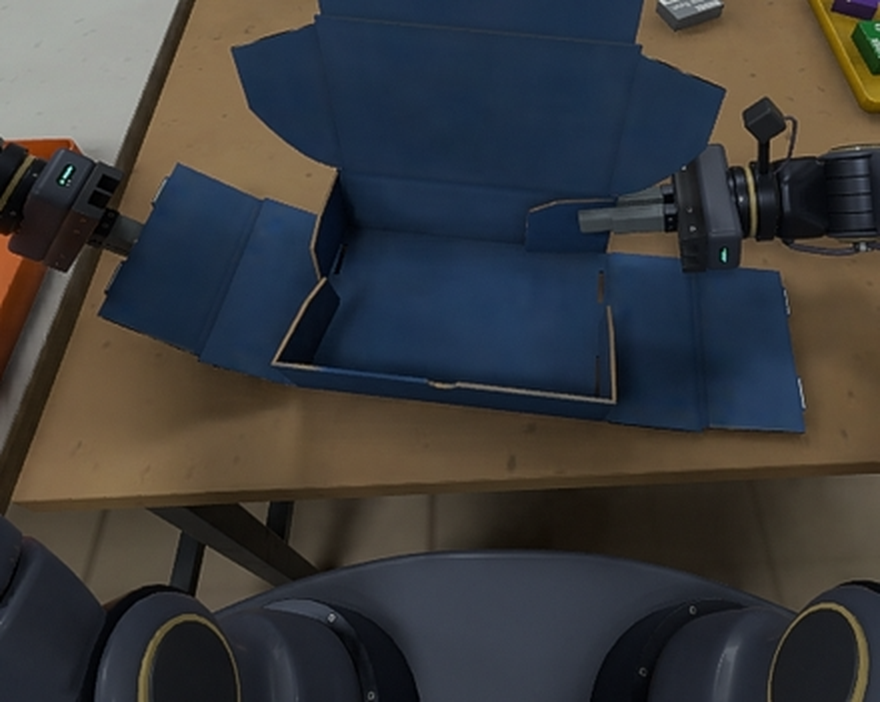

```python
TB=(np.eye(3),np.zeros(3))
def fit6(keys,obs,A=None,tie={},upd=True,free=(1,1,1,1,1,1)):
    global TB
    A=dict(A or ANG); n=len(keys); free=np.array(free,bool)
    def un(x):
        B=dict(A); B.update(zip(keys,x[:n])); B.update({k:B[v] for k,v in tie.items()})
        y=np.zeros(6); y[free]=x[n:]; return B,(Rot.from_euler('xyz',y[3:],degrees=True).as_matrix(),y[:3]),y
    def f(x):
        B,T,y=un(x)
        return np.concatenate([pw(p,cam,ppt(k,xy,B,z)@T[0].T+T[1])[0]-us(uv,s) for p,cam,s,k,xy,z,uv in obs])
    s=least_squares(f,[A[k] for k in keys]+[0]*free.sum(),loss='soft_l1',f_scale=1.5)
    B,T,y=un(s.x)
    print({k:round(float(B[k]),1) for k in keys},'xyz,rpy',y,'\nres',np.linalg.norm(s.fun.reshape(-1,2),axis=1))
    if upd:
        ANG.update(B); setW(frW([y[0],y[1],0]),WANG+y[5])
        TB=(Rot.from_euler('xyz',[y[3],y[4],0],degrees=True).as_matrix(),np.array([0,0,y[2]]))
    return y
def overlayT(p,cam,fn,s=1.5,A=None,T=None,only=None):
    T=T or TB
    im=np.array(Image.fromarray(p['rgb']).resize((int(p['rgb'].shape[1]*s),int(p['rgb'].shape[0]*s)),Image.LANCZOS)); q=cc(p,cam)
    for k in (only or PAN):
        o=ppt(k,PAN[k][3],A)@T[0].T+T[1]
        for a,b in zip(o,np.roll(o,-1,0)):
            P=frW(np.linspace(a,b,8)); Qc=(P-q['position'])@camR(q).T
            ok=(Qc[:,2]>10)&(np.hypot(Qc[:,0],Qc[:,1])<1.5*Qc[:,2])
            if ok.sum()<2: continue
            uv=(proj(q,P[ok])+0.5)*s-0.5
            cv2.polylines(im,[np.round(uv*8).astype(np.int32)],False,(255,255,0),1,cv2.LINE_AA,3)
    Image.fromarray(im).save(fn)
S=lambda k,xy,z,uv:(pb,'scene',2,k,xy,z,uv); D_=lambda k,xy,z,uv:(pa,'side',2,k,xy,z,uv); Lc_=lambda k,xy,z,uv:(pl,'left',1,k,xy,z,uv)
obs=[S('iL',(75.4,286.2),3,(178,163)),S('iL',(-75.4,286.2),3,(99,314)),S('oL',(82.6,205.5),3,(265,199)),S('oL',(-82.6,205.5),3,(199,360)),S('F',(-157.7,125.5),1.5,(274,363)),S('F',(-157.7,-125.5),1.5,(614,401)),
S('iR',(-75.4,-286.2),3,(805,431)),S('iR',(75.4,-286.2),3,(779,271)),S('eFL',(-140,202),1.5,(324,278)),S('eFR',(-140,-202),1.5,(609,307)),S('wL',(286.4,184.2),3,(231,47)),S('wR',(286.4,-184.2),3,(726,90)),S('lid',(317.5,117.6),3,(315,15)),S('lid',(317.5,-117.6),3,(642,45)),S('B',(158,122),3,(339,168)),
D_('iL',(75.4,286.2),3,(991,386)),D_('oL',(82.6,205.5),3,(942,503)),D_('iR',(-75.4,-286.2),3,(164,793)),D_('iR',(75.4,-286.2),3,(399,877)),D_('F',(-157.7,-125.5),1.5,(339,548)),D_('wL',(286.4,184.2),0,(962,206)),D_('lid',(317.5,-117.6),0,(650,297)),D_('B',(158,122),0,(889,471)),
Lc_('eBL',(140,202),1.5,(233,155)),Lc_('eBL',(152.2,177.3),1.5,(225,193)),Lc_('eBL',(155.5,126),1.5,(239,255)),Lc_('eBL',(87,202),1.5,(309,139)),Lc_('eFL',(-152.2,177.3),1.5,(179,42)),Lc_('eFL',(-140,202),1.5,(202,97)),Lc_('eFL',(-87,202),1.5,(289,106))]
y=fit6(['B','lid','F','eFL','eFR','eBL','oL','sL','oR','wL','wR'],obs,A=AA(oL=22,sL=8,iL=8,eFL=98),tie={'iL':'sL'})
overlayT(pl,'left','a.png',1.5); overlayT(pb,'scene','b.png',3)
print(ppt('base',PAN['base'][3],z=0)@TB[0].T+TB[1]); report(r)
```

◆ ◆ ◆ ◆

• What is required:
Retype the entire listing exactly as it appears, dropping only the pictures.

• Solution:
```python
TB=(np.eye(3),np.zeros(3))
def fit6(keys,obs,A=None,tie={},upd=True,free=(1,1,1,1,1,1)):
    global TB
    A=dict(A or ANG); n=len(keys); free=np.array(free,bool)
    def un(x):
        B=dict(A); B.update(zip(keys,x[:n])); B.update({k:B[v] for k,v in tie.items()})
        y=np.zeros(6); y[free]=x[n:]; return B,(Rot.from_euler('xyz',y[3:],degrees=True).as_matrix(),y[:3]),y
    def f(x):
        B,T,y=un(x)
        return np.concatenate([pw(p,cam,ppt(k,xy,B,z)@T[0].T+T[1])[0]-us(uv,s) for p,cam,s,k,xy,z,uv in obs])
    s=least_squares(f,[A[k] for k in keys]+[0]*free.sum(),loss='soft_l1',f_scale=1.5)
    B,T,y=un(s.x)
    print({k:round(float(B[k]),1) for k in keys},'xyz,rpy',y,'\nres',np.linalg.norm(s.fun.reshape(-1,2),axis=1))
    if upd:
        ANG.update(B); setW(frW([y[0],y[1],0]),WANG+y[5])
        TB=(Rot.from_euler('xyz',[y[3],y[4],0],degrees=True).as_matrix(),np.array([0,0,y[2]]))
    return y
def overlayT(p,cam,fn,s=1.5,A=None,T=None,only=None):
    T=T or TB
    im=np.array(Image.fromarray(p['rgb']).resize((int(p['rgb'].shape[1]*s),int(p['rgb'].shape[0]*s)),Image.LANCZOS)); q=cc(p,cam)
    for k in (only or PAN):
        o=ppt(k,PAN[k][3],A)@T[0].T+T[1]
        for a,b in zip(o,np.roll(o,-1,0)):
            P=frW(np.linspace(a,b,8)); Qc=(P-q['position'])@camR(q).T
            ok=(Qc[:,2]>10)&(np.hypot(Qc[:,0],Qc[:,1])<1.5*Qc[:,2])
            if ok.sum()<2: continue
            uv=(proj(q,P[ok])+0.5)*s-0.5
            cv2.polylines(im,[np.round(uv*8).astype(np.int32)],False,(255,255,0),1,cv2.LINE_AA,3)
    Image.fromarray(im).save(fn)
S=lambda k,xy,z,uv:(pb,'scene',2,k,xy,z,uv); D_=lambda k,xy,z,uv:(pa,'side',2,k,xy,z,uv); Lc_=lambda k,xy,z,uv:(pl,'left',1,k,xy,z,uv)
obs=[S('iL',(75.4,286.2),3,(178,163)),S('iL',(-75.4,286.2),3,(99,314)),S('oL',(82.6,205.5),3,(265,199)),S('oL',(-82.6,205.5),3,(199,360)),S('F',(-157.7,125.5),1.5,(274,363)),S('F',(-157.7,-125.5),1.5,(614,401)),
S('iR',(-75.4,-286.2),3,(805,431)),S('iR',(75.4,-286.2),3,(779,271)),S('eFL',(-140,202),1.5,(324,278)),S('eFR',(-140,-202),1.5,(609,307)),S('wL',(286.4,184.2),3,(231,47)),S('wR',(286.4,-184.2),3,(726,90)),S('lid',(317.5,117.6),3,(315,15)),S('lid',(317.5,-117.6),3,(642,45)),S('B',(158,122),3,(339,168)),
D_('iL',(75.4,286.2),3,(991,386)),D_('oL',(82.6,205.5),3,(942,503)),D_('iR',(-75.4,-286.2),3,(164,793)),D_('iR',(75.4,-286.2),3,(399,877)),D_('F',(-157.7,-125.5),1.5,(339,548)),D_('wL',(286.4,184.2),0,(962,206)),D_('lid',(317.5,-117.6),0,(650,297)),D_('B',(158,122),0,(889,471)),
Lc_('eBL',(140,202),1.5,(233,155)),Lc_('eBL',(152.2,177.3),1.5,(225,193)),Lc_('eBL',(155.5,126),1.5,(239,255)),Lc_('eBL',(87,202),1.5,(309,139)),Lc_('eFL',(-152.2,177.3),1.5,(179,42)),Lc_('eFL',(-140,202),1.5,(202,97)),Lc_('eFL',(-87,202),1.5,(289,106))]
y=fit6(['B','lid','F','eFL','eFR','eBL','oL','sL','oR','wL','wR'],obs,A=AA(oL=22,sL=8,iL=8,eFL=98),tie={'iL':'sL'})
overlayT(pl,'left','a.png',1.5); overlayT(pb,'scene','b.png',3)
print(ppt('base',PAN['base'][3],z=0)@TB[0].T+TB[1]); report(r)
```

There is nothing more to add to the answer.